A member of the Reliance Group conglomerate, Reliance Power has a market capitalization of $992.8 million. Despite its significant presence, the company reported a loss of 708.4 million rupees for the quarter ending June 30th, compared to a profit of 122.8 million rupees in the same period the previous year.
To support its future plans, Reliance Power is exploring options to raise additional capital from both domestic and international investors. In addition to the recent deal with Varde Partners, the company is considering issuing equity shares, equity-linked securities, or convertible warrants to secure long-term funding. The board is scheduled to meet on September 8th to discuss their future fundraising strategy.

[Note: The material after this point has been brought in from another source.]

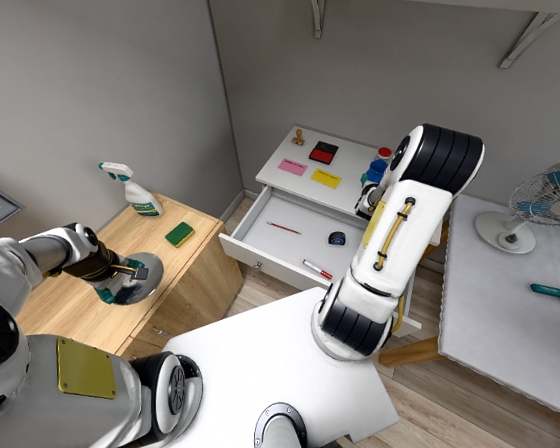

Challenges Within the Ambani Conglomerate
Reliance Power is part of the Reliance Anil Dhirubhai Ambani Group, led by Anil Ambani, the younger brother of Mukesh Ambani, who heads Reliance Industries, India’s most valuable company. While Mukesh Ambani has continued to expand his business empire, Anil Ambani’s ventures have faced significant challenges, including defaults and administration issues.
One of Reliance Power’s affiliates, Reliance Capital, is currently up for sale, with investor groups including the Hinduja Group and Oaktree Capital offering 45 billion rupees for the financial services company. This sale includes a range of assets, including a stake in a life insurance venture with Japan’s Nippon Life.
While it remains unclear whether the difficulties faced by its affiliates will impact Reliance Power, the company’s recent financial losses and fundraising efforts suggest that it is not in a particularly strong capital position, potentially dampening investor confidence.